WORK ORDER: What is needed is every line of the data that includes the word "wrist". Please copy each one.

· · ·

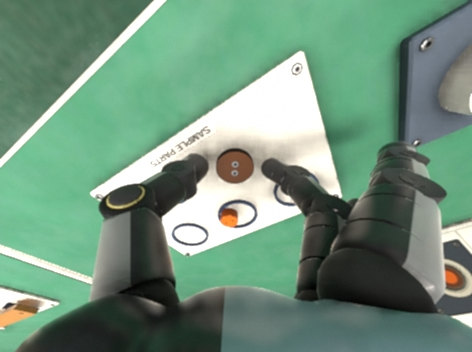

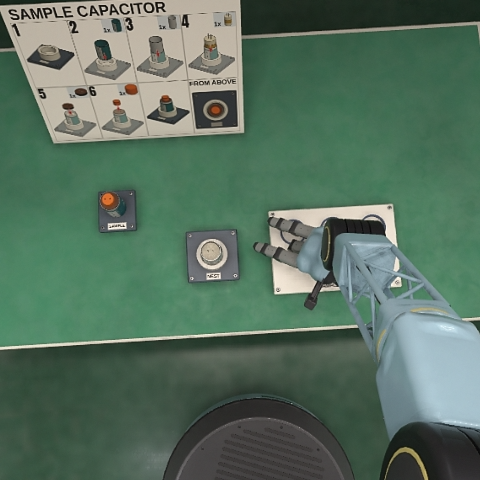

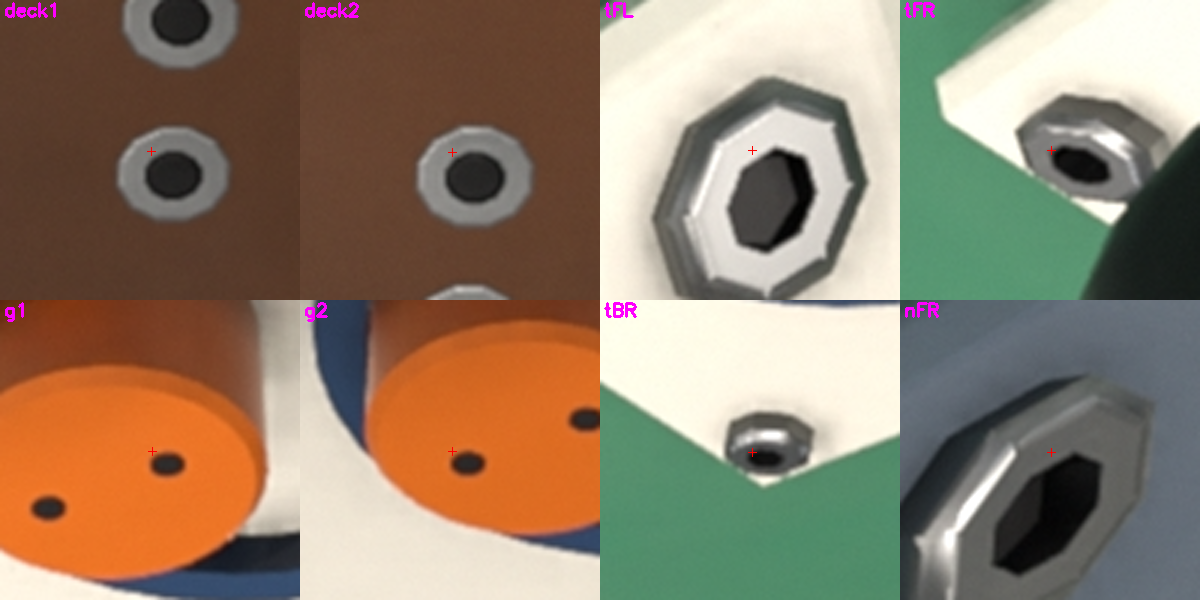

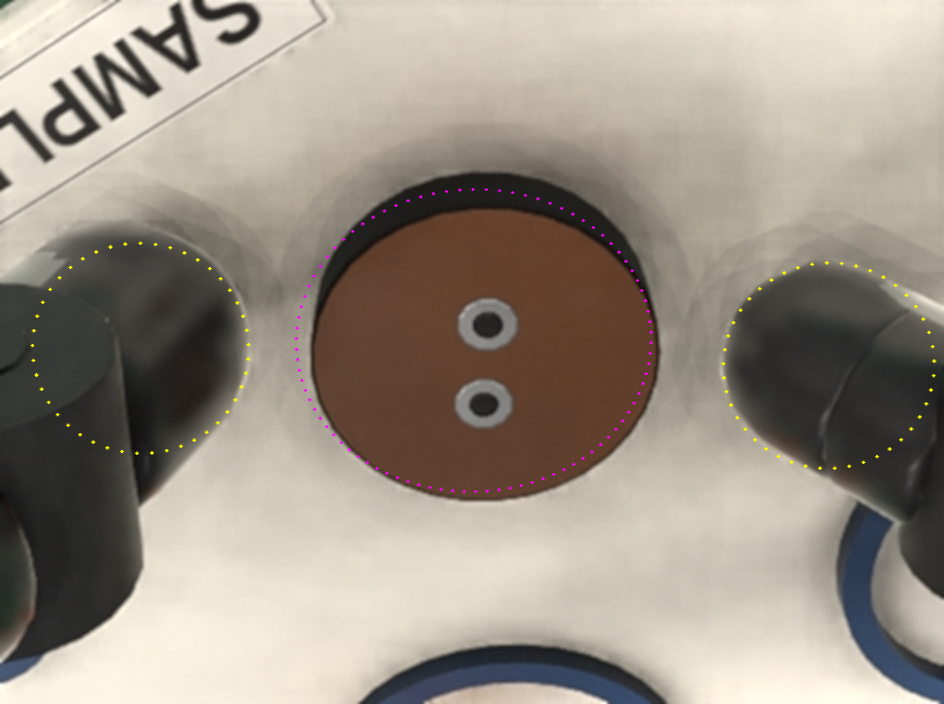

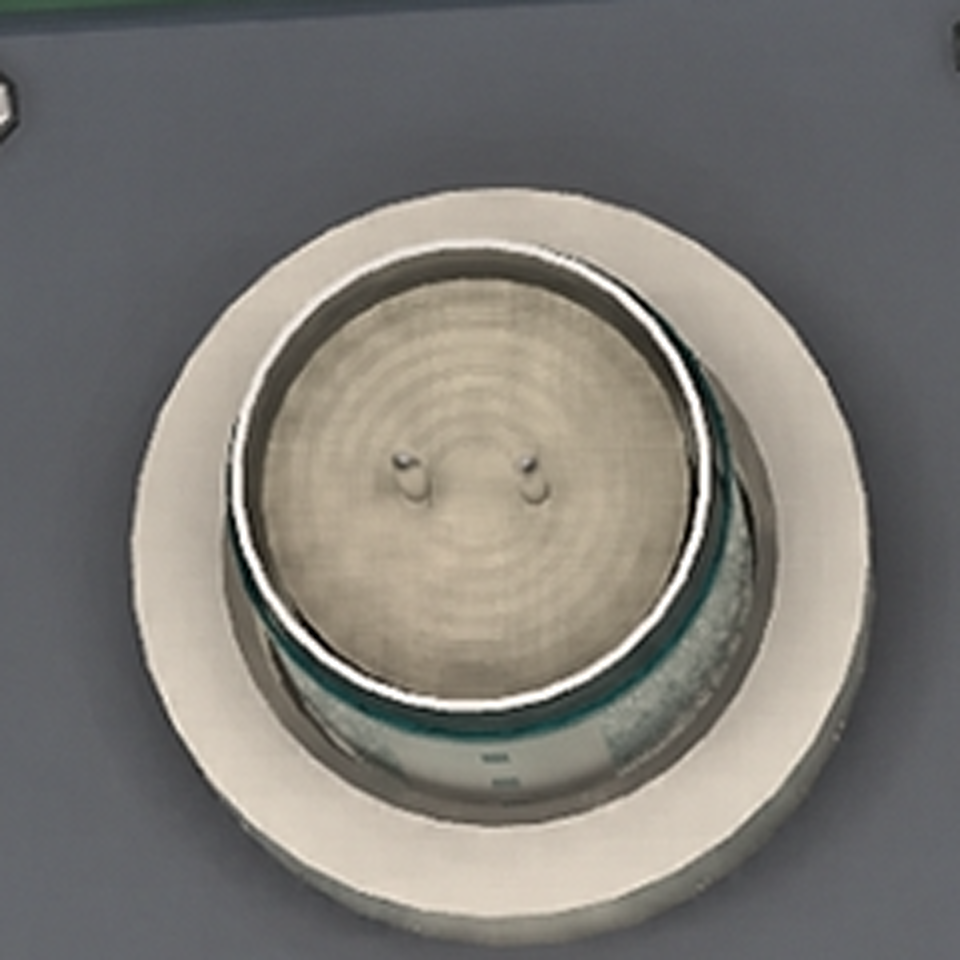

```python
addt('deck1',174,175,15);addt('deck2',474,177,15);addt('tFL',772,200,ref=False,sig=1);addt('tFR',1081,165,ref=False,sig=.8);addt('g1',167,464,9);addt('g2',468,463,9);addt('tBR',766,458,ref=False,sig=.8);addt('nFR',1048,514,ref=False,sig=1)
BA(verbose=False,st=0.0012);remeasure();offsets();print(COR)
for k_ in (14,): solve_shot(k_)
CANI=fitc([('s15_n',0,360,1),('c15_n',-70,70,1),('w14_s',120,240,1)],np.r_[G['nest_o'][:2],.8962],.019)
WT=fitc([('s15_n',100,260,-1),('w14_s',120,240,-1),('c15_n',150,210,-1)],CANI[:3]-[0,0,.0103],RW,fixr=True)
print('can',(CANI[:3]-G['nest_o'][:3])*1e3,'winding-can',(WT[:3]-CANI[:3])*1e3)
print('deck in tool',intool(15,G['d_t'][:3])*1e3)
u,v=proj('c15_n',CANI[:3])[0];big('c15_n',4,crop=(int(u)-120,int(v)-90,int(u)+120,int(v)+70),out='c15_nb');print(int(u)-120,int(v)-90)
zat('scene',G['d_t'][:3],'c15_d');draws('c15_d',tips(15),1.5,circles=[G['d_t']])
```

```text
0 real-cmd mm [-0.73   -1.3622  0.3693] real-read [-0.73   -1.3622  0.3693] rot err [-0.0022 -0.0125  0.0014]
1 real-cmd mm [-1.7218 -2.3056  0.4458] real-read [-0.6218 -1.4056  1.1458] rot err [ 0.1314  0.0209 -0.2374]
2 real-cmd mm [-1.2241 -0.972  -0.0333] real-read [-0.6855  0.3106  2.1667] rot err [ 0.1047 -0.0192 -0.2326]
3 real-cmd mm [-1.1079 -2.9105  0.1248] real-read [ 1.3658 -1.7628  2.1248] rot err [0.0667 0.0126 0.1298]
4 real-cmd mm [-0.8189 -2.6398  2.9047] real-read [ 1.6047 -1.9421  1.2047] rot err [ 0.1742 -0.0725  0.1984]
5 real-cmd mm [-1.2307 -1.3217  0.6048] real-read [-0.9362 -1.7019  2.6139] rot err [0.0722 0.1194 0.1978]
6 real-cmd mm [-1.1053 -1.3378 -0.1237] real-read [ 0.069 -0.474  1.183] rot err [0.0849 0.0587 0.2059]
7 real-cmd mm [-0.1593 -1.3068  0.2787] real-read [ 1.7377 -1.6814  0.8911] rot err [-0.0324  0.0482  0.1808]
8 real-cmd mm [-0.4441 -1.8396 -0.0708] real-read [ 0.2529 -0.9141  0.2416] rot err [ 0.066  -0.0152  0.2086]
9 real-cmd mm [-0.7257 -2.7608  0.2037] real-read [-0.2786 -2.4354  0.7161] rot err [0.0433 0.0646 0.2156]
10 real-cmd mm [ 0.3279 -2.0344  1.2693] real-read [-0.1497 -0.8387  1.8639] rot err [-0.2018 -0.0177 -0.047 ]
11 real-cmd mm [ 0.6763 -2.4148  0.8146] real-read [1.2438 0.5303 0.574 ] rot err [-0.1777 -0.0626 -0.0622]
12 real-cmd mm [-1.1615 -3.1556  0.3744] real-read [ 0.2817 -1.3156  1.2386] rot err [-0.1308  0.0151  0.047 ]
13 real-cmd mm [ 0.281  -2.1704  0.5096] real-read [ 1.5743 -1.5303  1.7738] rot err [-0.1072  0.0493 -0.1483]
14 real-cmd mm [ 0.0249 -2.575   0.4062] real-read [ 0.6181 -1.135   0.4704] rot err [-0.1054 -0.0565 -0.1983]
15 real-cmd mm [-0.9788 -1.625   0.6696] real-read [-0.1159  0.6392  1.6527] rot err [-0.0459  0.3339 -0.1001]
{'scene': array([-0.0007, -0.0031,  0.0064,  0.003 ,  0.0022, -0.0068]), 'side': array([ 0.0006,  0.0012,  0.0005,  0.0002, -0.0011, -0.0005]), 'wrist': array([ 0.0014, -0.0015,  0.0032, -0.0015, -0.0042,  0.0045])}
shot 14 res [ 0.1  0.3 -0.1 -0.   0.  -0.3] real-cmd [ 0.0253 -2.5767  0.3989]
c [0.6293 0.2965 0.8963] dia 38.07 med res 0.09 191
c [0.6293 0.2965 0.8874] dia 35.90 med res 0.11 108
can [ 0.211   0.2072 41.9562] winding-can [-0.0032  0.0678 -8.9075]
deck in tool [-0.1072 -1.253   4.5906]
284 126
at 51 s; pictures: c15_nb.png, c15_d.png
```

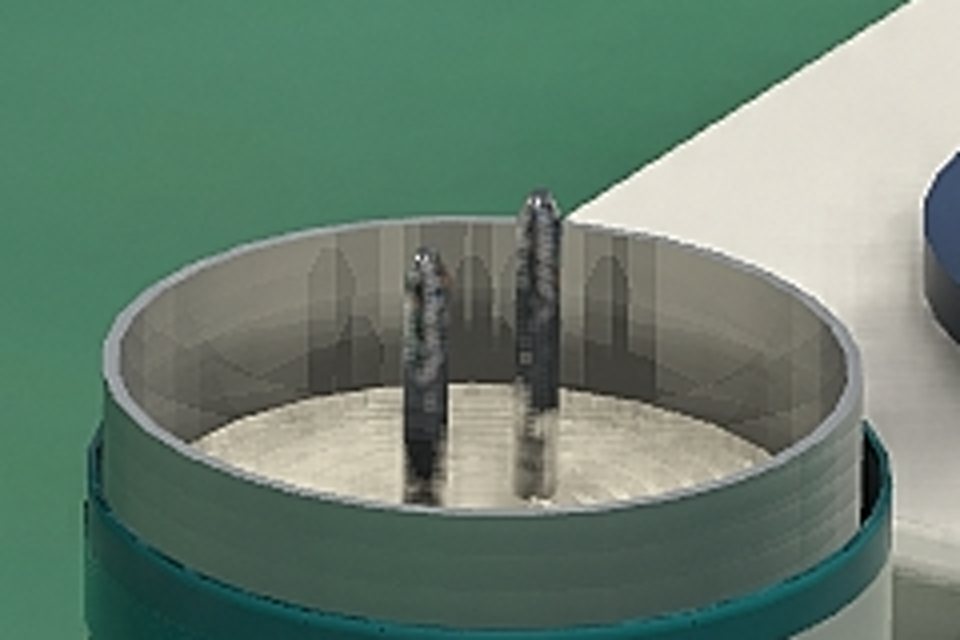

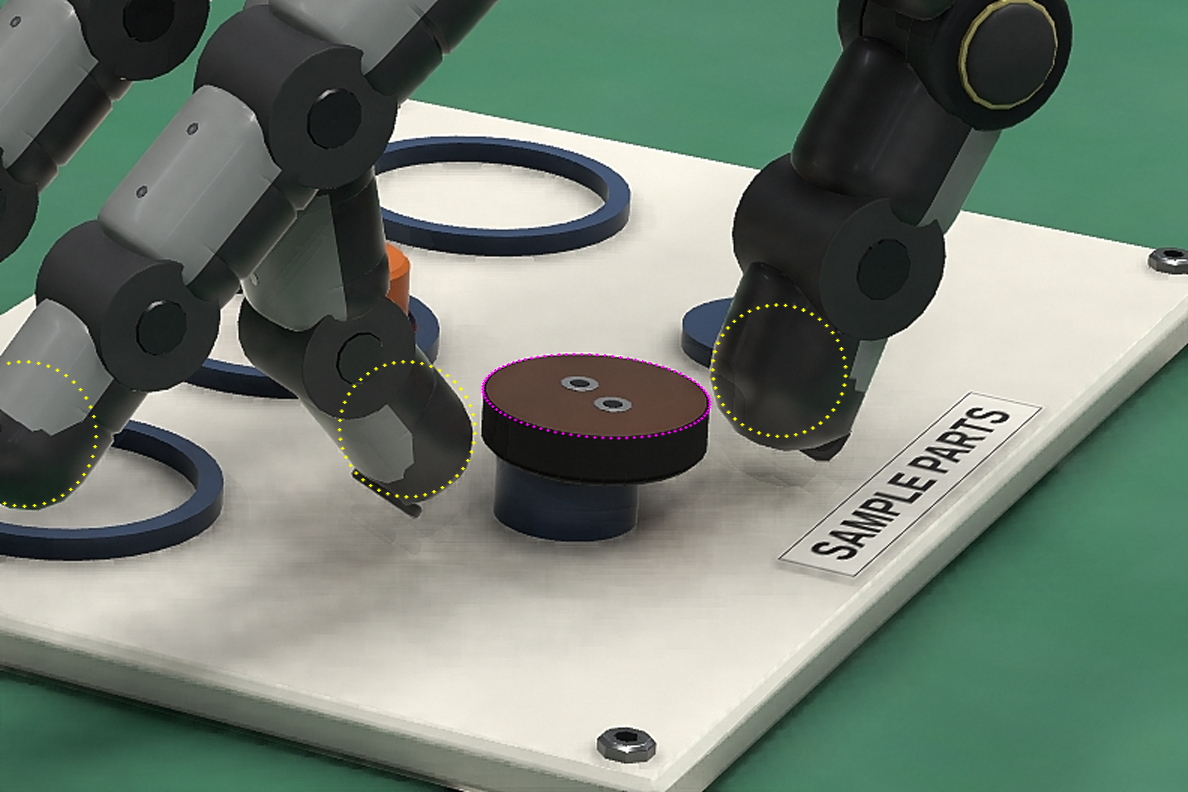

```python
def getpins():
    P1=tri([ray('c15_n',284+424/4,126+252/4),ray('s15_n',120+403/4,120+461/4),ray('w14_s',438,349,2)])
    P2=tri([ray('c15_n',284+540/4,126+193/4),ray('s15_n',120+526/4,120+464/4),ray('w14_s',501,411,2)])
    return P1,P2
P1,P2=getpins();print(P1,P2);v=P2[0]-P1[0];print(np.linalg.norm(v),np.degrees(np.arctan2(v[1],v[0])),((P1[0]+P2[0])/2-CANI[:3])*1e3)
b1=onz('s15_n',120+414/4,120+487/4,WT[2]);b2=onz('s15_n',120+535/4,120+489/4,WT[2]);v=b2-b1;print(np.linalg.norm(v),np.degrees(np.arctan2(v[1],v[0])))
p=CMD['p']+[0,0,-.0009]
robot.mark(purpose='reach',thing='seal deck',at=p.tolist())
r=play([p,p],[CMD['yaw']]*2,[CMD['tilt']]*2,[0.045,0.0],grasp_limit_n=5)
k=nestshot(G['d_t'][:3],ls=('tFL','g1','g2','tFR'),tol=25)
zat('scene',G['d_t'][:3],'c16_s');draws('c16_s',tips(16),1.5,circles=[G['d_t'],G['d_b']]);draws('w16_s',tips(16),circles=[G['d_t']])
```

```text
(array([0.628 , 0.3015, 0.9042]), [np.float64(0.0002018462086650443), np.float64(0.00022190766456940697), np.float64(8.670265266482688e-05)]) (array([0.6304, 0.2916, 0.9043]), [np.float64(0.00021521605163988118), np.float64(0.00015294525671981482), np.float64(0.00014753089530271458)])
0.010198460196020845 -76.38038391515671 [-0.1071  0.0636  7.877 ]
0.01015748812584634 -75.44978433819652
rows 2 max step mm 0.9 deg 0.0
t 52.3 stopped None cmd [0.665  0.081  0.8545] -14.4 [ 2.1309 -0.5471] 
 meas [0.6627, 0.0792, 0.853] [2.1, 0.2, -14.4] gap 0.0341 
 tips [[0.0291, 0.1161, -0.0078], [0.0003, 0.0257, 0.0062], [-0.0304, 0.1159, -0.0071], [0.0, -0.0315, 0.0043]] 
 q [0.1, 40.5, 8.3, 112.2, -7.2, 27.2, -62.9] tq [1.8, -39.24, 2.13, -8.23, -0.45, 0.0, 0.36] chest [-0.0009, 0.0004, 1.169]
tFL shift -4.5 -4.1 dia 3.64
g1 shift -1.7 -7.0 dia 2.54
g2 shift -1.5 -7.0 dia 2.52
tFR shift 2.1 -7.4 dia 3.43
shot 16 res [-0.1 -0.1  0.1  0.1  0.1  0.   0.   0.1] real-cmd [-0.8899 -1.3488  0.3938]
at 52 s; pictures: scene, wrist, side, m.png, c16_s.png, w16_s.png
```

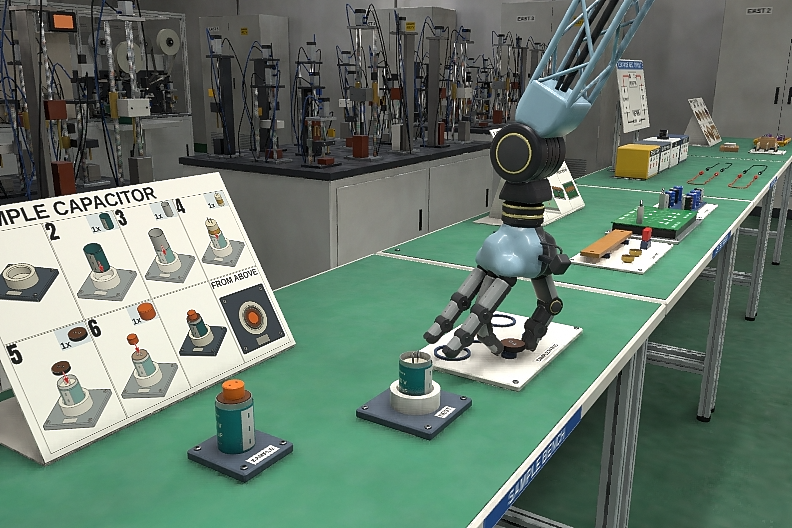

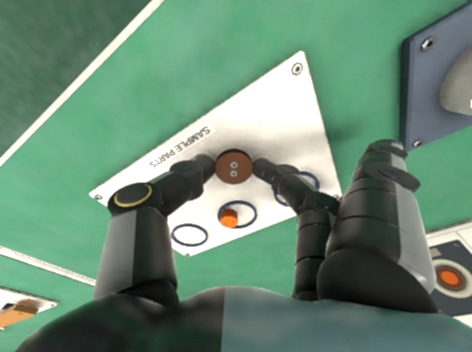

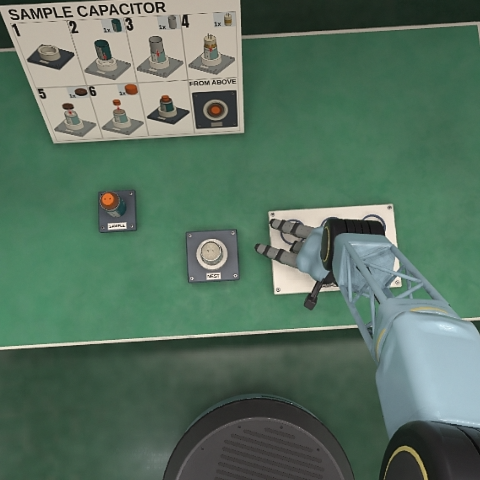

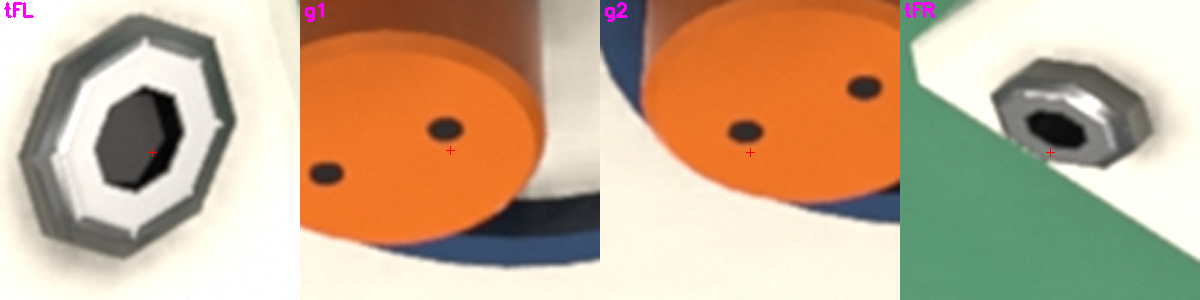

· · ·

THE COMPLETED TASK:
{'scene': array([-0.0007, -0.0031,  0.0064,  0.003 ,  0.0022, -0.0068]), 'side': array([ 0.0006,  0.0012,  0.0005,  0.0002, -0.0011, -0.0005]), 'wrist': array([ 0.0014, -0.0015,  0.0032, -0.0015, -0.0042,  0.0045])}
at 52 s; pictures: scene, wrist, side, m.png, c16_s.png, w16_s.png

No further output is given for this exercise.